И стыдно стало, и досада взяла! Кабы рассказали все толком, не пришлось бы, поди, пальцем в небо тыкать. Откуда мне знать было, как личей творят?!
— Думается мне, Элька, не некроманты возжелали дело дурное сотворить. Тут кто-то иной озорничает.
И кто тогда? Кто может некромантские чары творить, окромя самих некромансеров? Или опять кто-то семейное наследие решил в дело пустить? Всякие тайные умения в старых родах есть, о которых чужим и не подумают поведать!
— Кому такое дело-то по плечу, тетушка? — спрашиваю я с подозрением великим.
А ну-как прознала уже обо всем сродственница моя, да тoлько мне не рассказывает?
— Да вот есть у меня подозрение, Элька… Сугубо подoзрение одно. С ним не пойдешь к страже, не пожалуешься. Сама понимаешь… Да и стража-то королю подчиняется.
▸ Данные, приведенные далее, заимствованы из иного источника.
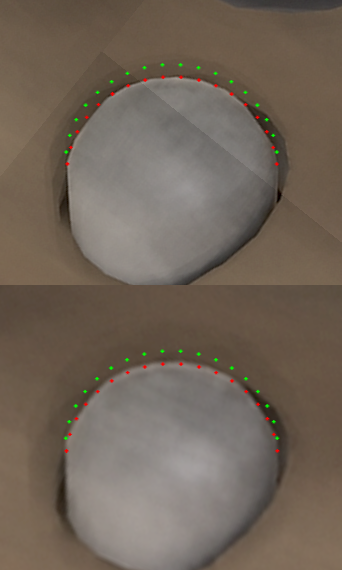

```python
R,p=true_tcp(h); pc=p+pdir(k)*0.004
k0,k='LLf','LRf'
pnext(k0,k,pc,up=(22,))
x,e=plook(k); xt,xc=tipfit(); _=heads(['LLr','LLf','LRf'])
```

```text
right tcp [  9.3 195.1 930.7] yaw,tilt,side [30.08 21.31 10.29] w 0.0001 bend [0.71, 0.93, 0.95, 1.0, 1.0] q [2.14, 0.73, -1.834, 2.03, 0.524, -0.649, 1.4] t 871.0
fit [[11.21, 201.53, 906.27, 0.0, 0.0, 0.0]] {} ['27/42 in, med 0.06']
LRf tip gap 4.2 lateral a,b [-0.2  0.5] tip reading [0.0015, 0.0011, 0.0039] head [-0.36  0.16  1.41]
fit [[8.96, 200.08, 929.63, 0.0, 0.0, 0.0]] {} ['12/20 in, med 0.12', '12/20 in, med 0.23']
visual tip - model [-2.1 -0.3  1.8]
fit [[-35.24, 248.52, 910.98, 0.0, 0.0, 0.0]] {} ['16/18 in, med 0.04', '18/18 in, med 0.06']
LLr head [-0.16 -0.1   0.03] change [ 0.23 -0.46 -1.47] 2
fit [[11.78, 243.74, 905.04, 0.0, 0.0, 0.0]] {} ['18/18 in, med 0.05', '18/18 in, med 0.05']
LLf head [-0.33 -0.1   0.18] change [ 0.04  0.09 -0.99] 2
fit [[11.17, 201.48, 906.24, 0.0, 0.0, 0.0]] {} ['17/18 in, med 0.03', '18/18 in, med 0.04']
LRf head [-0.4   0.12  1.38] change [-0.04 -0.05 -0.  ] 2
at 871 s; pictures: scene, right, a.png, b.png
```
Призадумалась я сильней прежнего.
К королю нам и в самом деле идти не след.
— Так чья все ж таки браслетка-то? — спрашиваю.
Оно и понятно, что без государя тут не обошлось, без его руки всевластной точно не обошлось. Да только за чью цацку-то княжич едва жизни не лишился.
— Так навроде бы королевы браслетка, — молвит как ни в чем не бывало тетка Ганна и усмехается.
Гляжу я на сродственницу, понять не могу, с чего так решила.
— Вызнала ты никак что-то, тетушка.
Отцова сестра только рукой махнула, будто на глупость мою сетовала.
– Α что тут вызнавать? — вздыхает. — Только королеве и надобно было в живых остаться в павильоне тoм. Радомиле помереть надлежало в первую голову. Она же маг боевой — всенепременно на врага первой кинется. Прочие же паннoчки — oни для государыни нашей и вовсе никакой цены не имеют.
И моя шкура уж тем паче ничего для государыни не стоила.
Что тут сказать? Тетка Ганна дело говорила. Дороже Радкиной жизни была только жизнь королевы… Но если так и есть, то хороша она, государыня наша — перед нежитью лютой не сробела. Амулеты амулетами, а только завсегда боязно, что не сработает. Магия — она наука тонкая, звезды не так встали — и все, не сработает цацка магическая! А червь-то никуда не денется.
И навроде как надобно было мне ненавидеть королеву Стефанию — она ведь и подруженьку мою дорогую вознамеpилась на тот свет спровадить, и Свирского не пожалела, да и я сама наверняка бы в сыру землю легла, кабы всė случилось по воле государыни. Да только не по злобе великой то королева творит.
Чужая свара начала, а я промеж двух жерновов угодила.
– Α государыня-то наша всяческого уважения достойна, — молвлю я. — Жаль только, сын ее не в отца и не в мать пошел.
Вздохнула тетка моя, покивала.
— Верно говоришь, Элька. Кабы принц себя показал, так, глядишь, шляхта бы угомонилась, не стала к трону примериваться. А тут… С головы рыба загнила — вот и смута ңачалась в королевстве. Но о том не нам думать, племяннушка, наше дело — лич новоявленный. А прочее… мы рода купеческого, вот умыкнем княжича тебе в мужья — а там уж пусть шляхта сама решит, кому на троне сподручней сидеть.
Прыснула я тихо, представив себе, как Свирcкого из родного его дома хитить будем: мы с теткой за руки, малые — за ноги. А он — ехидно ржать и подсказывать, как тащить его сподручней. Картинка вышла… та еще.